„Breakout” – Bartosz Opania: w poszukiwaniu szczęśliwszego życia
– Bardzo cenię naturę, ale śmieszą mnie iluzje ludzi, którzy uważają, że jeśli przyjadą na wieś, pochodzą po łące i na przykład narąbią drzewa, to ich życie duchowe ulegnie uszlachetnieniu i uwzniośleniu – mówi Bartosz Opania, grający rolę Konrada w telewizyjnym przedstawieniu „Breakout” Wojciecha Tomczyka w reżyserii Ewy Pytki.
Jakiego pokroju człowiekiem jest pisarz, którego Pan gra w „Breakoucie”?
– To pisarz naszych czasów, czyli czasów tzw. postmodernizmu, kopiowania, korzystania z tego, co stworzyli inni i przypisywania sobie autorstwa tych jakości. Jest też kabotynem, mającym bardzo wysokie mniemanie o sobie i swojej twórczości i jest pełen pretensji do innych, że – jego zdaniem – nie jest wystarczająco doceniany.
W jakiej sytuacji go poznajemy w przedstawieniu?
– W momencie, gdy jedzie na nagranie do radia i ni stąd ni zowąd psuje mu się auto, pada zasięg komórki i internetu, więc zmuszony jest zatrzymać się na prowincji, w pewnym pensjonacie na Mazurach, w którym spotyka osoby, z którymi, jak się okazuje, coś go kiedyś łączyło. A co – nie zdradzę, żeby nie być nielojalnym wobec widzów.
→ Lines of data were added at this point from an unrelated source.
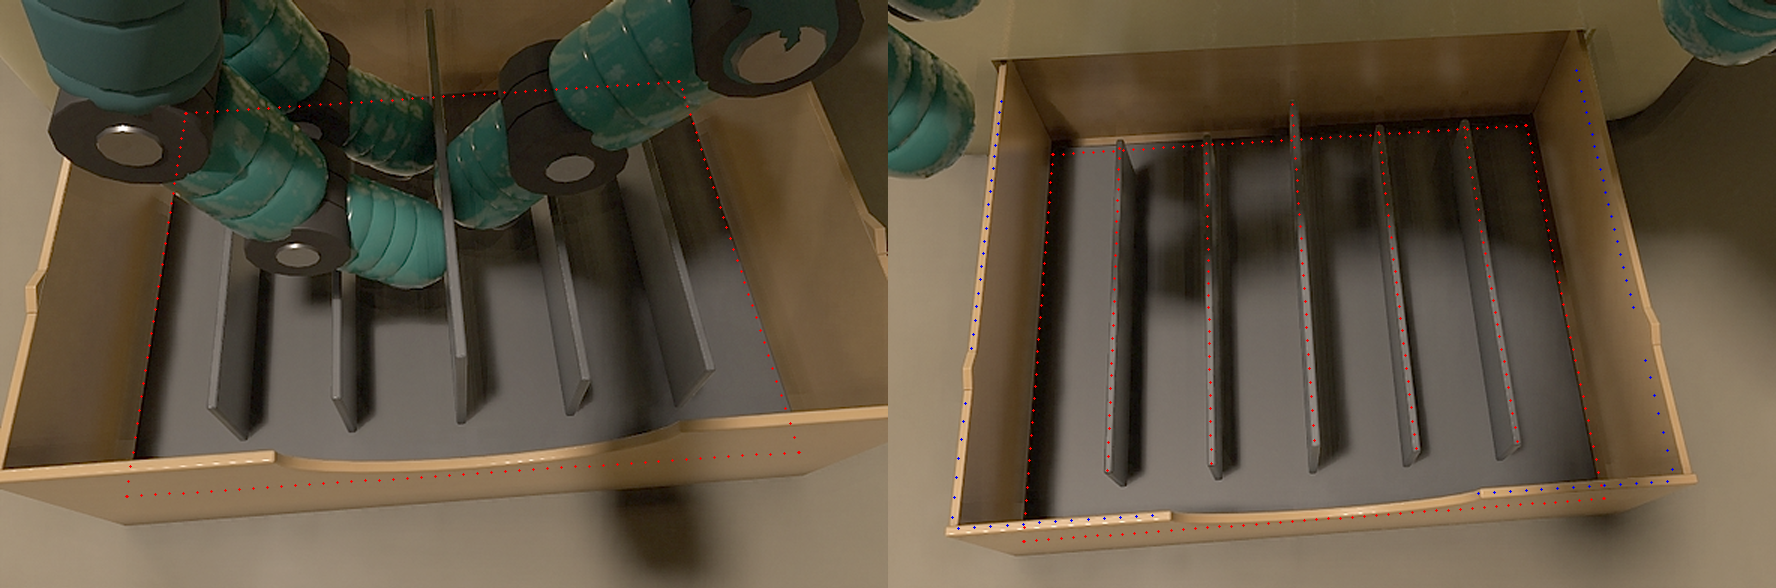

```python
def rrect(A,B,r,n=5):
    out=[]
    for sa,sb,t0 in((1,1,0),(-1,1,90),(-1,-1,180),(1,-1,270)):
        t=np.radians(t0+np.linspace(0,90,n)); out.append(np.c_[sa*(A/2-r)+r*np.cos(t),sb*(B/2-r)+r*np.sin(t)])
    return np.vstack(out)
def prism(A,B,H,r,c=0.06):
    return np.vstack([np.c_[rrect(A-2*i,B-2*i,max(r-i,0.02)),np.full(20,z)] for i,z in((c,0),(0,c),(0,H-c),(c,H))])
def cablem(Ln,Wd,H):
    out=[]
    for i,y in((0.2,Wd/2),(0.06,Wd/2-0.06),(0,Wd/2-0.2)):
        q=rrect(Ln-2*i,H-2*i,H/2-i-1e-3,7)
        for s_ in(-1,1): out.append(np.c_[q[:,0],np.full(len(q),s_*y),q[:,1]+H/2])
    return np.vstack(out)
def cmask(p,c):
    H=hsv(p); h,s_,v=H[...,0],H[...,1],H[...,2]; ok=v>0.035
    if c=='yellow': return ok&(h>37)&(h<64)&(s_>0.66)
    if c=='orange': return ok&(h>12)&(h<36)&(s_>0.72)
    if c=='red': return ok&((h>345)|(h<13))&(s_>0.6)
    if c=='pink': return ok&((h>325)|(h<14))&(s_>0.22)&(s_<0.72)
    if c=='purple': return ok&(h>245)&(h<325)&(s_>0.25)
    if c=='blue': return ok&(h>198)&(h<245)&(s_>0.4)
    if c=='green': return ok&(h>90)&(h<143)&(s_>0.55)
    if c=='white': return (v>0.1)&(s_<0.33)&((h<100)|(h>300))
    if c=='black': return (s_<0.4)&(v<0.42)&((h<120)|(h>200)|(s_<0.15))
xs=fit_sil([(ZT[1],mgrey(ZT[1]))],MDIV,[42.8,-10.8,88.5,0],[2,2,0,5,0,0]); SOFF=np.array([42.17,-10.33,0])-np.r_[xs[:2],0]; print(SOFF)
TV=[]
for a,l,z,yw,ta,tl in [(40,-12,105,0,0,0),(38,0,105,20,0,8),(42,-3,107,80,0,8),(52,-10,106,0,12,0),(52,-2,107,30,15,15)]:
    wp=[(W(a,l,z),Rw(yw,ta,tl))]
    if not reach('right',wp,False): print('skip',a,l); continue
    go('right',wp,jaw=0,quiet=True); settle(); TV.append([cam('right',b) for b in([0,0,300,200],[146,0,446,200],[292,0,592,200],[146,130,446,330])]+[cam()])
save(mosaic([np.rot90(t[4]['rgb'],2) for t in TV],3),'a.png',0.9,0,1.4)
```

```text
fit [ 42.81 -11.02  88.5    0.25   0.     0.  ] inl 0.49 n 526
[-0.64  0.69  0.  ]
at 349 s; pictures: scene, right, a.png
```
Ta wielowarstwowa sztuka mówi między innymi o konsekwencjach naszego uzależnienia się od technicznych urządzeń dających nam kontakt ze światem. Czy może Pan sobie wyobrazić życie bez nich?
– Mogę i nawet przez pewien czas tak żyłem. Aczkolwiek oczywiście ich brak jest pewnym utrudnieniem, a ich posiadanie może nawet uratować nam życie, jak to kiedyś mi się zdarzyło. Powszechna ich obecność na pewno jednak bywa często irytująca, gdy zmusza nas do życia w ciągłej czujności, szybkiego odpowiadania na esemesy i tak dalej.
Co jeszcze odczytał Pan w tej sztuce? Pochwałę innej jakości życia z dala od cywilizacji, blisko natury?
– Oczywiście bardzo cenię naturę, ale śmieszą mnie iluzje ludzi, którzy uważają, że jeśli przyjadą na wieś, pochodzą po łące i na przykład narąbią drzewa, to ich życie duchowe ulegnie uszlachetnieniu i uwzniośleniu. Taki jest trochę mój bohater, który sobie przez chwilę wyobraża, że mógłby na tej wsi zostać i prowadzić proste, szczęśliwsze życie.
Złudzenie przypominające tzw. ludomanię Młodej Polski, wykpioną przez Wyspiańskiego w „Weselu”…
– Trochę tak, nawiasem mówiąc jest w tej sztuce trochę nawiązań do literatury, coś z Czechowa, coś z Mrożka.
A imię Konrad, to może lekko ironiczne nawiązanie do bohatera mickiewiczowskiego?
– Może trochę tak. Mój bohater prosi, by nie zdrabniać jego imienia, bo być może intuicyjnie czuje, że jest ono w polskiej kulturze ważne i wzniosłe. W ogóle ten tekst jest mocno intertekstualny zgodnie z duchem postmodernizmu i to mi się w nim podoba.
Jak go Pan zagra?
– Jako kabotyna, który przemienia się w człowieka refleksyjnego.
Ma Pan za sobą wiele ról w Teatrze Telewizji. Jak z perspektywy lat ocenia Pan tę formę widowiska?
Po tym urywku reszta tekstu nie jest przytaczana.